Conceitos

Posso responder a PAD por algo que fiz fora do trabalho?


4 min de leitura · Dr. Wesley Fantini

Revisado por Dr. Wesley Fantini (OAB/GO 21.846) · 15/06/2026

Em regra, o PAD apura a conduta funcional, não a sua vida privada. Mas há exceção: o servidor tem o dever de manter conduta compatível com a moralidade administrativa (Lei 8.112/90, art. 116, IX), e atos da vida pessoal que repercutem diretamente no cargo ou na dignidade da função podem ser apurados. O limite é o nexo com a função.

Uma dúvida delicada: o PAD só pode apurar o que faço no trabalho, ou também a minha vida pessoal? A regra geral protege a sua vida privada — mas há exceções que vale conhecer para não ser pego de surpresa.

A regra: o foco é a conduta funcional

O PAD existe para apurar infrações funcionais — ligadas ao exercício do cargo. Em princípio, a sua vida privada não é assunto da Administração. O Estado não é fiscal da intimidade do servidor.

A exceção: quando a conduta privada repercute no cargo

Alguns deveres funcionais (como manter conduta compatível com a moralidade administrativa e o decoro do cargo) podem alcançar comportamentos que, embora fora do expediente, repercutem diretamente na função ou na imagem da instituição.

O ponto-chave é o nexo com o cargo: a conduta privada só tende a justificar apuração quando tem ligação real com a função pública — e não por puro juízo moral sobre a vida do servidor. O exemplo mais comum hoje é a punição por post em rede social, em que opinião legítima e dever funcional precisam ser separados com cuidado.

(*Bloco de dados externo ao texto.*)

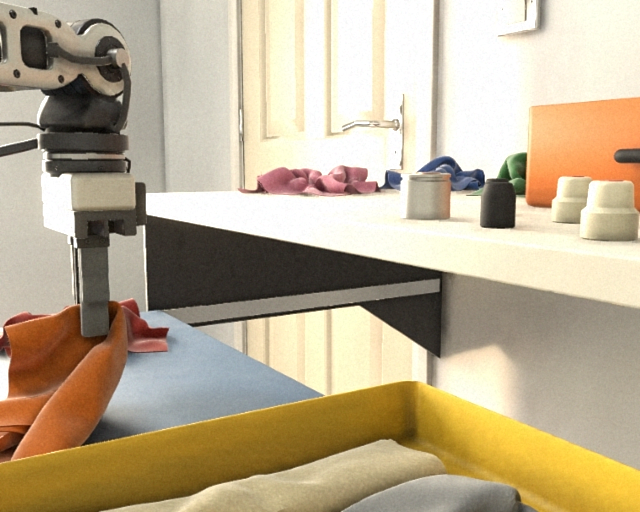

Foi apurado por algo da sua vida pessoal? Sem nexo com o cargo, punir é questionável — avalie no Mapa do seu PAD.

Regra e exceção, lado a lado

SituaçãoO PAD alcança?
Conduta no exercício do cargoSim — é o objeto natural do PAD
Ato privado sem nexo com a funçãoNão — em regra, fora do alcance
Ato privado que repercute no cargo/decoroPode — se houver nexo concreto (art. 116, IX)
Fato privado já julgado em outra esferaDepende — instâncias independentes

Onde mora a defesa

A depender do caso, costuma-se discutir:

  • existe nexo concreto entre o fato privado e o exercício do cargo?
  • a Administração está extrapolando, invadindo a vida íntima sem justificativa funcional?
  • prova do fato e do impacto na função?
  • a penalidade é proporcional, ou há excesso/moralismo (art. 128)?

Punir conduta estritamente privada, sem relação com o cargo, é terreno fértil para questionamento.

Dado jurídico (independência das instâncias): as esferas penal, civil e administrativa são independentes — um mesmo fato pode repercutir em umas e não em outras. A absolvição penal por falta de provas não impede a sanção administrativa; só a absolvição que nega o fato ou a autoria repercute no PAD. Por isso, um ato da vida privada pode ter desdobramento apenas em outra esfera, e não no disciplinar.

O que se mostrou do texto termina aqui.